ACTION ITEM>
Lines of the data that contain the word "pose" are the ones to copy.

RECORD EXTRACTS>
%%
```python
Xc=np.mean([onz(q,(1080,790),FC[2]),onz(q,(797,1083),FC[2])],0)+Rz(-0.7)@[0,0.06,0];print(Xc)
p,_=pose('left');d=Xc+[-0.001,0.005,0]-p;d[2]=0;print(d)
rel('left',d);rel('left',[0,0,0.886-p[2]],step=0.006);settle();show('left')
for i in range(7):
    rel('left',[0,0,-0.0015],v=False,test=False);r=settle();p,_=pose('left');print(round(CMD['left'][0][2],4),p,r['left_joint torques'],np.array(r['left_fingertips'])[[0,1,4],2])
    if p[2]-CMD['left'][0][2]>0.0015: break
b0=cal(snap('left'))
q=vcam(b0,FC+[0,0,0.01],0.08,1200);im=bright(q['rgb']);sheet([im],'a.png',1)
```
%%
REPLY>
p,_=pose('left');d=Xc+[-0.001,0.005,0]-p;d[2]=0;print(d)
    rel('left',[0,0,-0.0015],v=False,test=False);r=settle();p,_=pose('left');print(round(CMD['left'][0][2],4),p,r['left_joint torques'],np.array(r['left_fingertips'])[[0,1,4],2])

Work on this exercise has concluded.